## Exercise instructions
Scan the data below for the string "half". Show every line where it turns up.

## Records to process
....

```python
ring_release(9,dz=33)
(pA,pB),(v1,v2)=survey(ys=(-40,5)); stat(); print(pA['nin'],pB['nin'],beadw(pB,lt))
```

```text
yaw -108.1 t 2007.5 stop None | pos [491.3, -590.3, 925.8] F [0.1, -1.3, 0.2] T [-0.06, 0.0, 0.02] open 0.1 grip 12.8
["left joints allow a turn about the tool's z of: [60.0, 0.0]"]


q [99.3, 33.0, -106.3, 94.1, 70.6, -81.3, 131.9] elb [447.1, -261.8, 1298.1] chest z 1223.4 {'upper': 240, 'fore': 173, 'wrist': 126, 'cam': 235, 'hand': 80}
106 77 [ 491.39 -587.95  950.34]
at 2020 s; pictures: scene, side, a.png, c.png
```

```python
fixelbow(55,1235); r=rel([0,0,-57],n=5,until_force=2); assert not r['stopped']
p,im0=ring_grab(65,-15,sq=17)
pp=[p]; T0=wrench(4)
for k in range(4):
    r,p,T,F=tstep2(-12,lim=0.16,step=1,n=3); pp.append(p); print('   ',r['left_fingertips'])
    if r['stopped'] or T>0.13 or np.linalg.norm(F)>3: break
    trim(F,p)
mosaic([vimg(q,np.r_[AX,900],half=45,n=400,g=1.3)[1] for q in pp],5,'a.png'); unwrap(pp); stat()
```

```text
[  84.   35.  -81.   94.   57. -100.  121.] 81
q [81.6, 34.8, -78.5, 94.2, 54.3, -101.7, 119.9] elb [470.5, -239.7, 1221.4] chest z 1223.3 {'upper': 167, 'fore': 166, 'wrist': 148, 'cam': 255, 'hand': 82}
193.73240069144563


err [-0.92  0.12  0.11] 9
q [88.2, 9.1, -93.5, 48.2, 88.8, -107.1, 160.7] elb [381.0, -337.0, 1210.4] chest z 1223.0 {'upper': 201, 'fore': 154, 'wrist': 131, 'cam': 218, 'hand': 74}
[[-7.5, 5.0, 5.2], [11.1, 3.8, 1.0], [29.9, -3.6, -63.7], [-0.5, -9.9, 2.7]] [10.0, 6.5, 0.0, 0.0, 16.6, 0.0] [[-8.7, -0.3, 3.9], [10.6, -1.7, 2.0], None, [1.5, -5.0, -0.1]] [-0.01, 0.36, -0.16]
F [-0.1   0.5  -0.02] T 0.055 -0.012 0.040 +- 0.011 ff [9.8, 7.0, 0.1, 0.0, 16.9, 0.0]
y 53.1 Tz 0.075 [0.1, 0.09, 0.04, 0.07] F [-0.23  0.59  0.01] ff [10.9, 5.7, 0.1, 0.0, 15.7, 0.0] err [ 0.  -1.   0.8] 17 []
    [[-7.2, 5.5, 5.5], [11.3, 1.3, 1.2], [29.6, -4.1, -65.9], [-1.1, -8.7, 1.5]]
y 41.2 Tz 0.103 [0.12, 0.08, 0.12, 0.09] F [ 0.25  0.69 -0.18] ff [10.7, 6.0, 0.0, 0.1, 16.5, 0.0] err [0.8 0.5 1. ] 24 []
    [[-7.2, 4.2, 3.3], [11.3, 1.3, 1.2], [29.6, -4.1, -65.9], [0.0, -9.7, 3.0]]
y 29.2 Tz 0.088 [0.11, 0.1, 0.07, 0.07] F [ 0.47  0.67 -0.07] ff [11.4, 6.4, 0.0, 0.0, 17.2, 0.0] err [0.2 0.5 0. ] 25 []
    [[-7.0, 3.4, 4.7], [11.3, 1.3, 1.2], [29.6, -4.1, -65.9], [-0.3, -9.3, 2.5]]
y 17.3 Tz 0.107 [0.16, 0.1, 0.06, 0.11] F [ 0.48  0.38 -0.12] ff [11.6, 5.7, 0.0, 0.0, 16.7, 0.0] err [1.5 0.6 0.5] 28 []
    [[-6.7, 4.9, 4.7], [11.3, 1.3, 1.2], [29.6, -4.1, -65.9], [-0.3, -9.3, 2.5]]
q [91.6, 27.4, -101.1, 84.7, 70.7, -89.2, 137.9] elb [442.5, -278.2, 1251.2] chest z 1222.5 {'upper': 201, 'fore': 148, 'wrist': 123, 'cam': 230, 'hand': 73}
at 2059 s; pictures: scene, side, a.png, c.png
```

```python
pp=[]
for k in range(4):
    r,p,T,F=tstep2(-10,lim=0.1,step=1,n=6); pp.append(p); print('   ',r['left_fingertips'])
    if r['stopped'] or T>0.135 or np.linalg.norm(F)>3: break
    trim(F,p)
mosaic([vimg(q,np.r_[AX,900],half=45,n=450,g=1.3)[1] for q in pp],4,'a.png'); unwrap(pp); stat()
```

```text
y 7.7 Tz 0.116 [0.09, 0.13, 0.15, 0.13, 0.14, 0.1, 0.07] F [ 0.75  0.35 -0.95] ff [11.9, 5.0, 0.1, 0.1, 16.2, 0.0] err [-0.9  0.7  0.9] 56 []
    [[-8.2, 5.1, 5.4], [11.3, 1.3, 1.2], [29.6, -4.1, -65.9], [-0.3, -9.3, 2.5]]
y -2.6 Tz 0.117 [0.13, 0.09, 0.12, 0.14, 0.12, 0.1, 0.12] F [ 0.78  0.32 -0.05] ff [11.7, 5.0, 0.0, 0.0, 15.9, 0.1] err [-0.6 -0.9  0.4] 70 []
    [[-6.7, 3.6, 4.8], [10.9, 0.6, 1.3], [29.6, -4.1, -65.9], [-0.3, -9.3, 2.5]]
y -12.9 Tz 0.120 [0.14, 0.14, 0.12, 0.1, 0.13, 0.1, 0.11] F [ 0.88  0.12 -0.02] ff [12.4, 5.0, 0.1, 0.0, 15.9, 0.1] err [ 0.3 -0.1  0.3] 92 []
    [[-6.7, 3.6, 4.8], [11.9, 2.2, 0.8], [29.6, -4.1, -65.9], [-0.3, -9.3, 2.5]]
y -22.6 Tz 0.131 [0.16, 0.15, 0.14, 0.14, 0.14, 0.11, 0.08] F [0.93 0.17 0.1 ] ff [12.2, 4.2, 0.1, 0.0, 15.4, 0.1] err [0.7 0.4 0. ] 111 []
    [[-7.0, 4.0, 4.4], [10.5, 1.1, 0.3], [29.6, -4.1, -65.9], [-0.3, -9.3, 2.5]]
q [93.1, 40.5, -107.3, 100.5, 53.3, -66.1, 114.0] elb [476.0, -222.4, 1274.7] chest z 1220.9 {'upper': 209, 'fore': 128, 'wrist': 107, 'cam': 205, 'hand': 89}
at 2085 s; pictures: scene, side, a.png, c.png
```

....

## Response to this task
mosaic([vimg(q,np.r_[AX,900],half=45,n=400,g=1.3)[1] for q in pp],5,'a.png'); unwrap(pp); stat()
mosaic([vimg(q,np.r_[AX,900],half=45,n=450,g=1.3)[1] for q in pp],4,'a.png'); unwrap(pp); stat()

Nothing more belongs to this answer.